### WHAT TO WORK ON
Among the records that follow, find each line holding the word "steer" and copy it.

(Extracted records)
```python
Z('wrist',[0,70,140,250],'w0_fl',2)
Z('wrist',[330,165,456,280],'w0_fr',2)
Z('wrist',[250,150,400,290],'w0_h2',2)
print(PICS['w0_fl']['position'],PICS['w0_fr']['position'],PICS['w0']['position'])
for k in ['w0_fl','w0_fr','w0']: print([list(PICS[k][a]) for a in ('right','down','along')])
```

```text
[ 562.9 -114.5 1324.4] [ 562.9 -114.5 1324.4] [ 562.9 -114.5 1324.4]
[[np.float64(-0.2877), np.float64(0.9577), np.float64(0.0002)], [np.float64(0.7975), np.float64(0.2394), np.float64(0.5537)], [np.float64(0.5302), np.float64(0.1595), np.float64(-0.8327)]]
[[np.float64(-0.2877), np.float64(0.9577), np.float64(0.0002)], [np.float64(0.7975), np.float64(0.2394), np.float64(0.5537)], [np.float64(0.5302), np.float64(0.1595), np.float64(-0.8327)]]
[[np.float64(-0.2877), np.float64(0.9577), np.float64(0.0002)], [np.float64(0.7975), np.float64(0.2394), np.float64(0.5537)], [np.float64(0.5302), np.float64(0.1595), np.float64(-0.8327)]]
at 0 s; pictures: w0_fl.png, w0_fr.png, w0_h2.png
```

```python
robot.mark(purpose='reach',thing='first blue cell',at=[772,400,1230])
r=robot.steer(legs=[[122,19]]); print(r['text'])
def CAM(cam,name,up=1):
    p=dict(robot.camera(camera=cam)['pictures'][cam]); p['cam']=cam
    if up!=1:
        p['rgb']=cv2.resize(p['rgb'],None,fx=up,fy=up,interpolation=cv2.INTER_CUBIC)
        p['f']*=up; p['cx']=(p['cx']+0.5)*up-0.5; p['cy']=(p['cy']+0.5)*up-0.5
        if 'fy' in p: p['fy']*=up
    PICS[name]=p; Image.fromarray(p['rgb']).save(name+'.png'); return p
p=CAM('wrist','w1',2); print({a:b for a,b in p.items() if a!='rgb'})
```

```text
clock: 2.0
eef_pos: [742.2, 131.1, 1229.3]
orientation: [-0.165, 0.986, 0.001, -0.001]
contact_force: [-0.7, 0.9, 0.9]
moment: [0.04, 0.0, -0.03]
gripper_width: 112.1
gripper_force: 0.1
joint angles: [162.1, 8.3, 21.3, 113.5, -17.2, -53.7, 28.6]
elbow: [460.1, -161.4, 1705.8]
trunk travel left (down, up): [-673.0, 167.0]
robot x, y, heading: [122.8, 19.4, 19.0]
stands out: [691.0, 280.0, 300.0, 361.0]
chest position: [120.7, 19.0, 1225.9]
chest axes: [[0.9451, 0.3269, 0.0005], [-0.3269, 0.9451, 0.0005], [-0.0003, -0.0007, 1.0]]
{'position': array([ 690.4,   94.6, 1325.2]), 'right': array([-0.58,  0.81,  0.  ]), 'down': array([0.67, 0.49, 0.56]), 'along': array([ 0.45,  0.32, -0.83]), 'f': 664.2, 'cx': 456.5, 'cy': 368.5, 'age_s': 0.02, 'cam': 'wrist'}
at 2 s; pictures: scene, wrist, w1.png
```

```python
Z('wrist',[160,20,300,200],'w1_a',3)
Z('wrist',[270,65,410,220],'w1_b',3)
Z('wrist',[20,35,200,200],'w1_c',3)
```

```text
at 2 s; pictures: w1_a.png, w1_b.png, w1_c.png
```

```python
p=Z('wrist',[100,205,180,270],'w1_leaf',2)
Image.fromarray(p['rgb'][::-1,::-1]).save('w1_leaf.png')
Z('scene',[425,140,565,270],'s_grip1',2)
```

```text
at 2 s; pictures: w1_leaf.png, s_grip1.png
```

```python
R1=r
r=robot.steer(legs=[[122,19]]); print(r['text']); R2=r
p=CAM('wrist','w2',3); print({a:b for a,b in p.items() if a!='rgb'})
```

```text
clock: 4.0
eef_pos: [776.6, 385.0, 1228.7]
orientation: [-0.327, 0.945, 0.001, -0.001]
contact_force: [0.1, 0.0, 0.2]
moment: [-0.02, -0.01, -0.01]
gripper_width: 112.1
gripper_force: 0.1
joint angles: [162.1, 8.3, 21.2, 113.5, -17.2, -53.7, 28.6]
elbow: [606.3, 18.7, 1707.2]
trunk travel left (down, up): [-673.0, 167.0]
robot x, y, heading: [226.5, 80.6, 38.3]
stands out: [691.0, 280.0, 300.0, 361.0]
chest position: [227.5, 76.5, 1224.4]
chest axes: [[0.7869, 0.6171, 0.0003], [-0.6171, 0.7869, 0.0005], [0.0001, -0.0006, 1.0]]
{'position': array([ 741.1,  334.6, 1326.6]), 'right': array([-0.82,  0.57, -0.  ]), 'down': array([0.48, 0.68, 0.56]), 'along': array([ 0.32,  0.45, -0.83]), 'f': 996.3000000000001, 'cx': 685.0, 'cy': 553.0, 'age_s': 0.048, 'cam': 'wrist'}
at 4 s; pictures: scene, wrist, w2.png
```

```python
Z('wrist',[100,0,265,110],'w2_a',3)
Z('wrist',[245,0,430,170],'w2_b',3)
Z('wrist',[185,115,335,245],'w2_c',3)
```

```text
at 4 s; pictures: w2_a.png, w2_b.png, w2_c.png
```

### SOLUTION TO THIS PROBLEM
r=robot.steer(legs=[[122,19]]); print(r['text'])
r=robot.steer(legs=[[122,19]]); print(r['text']); R2=r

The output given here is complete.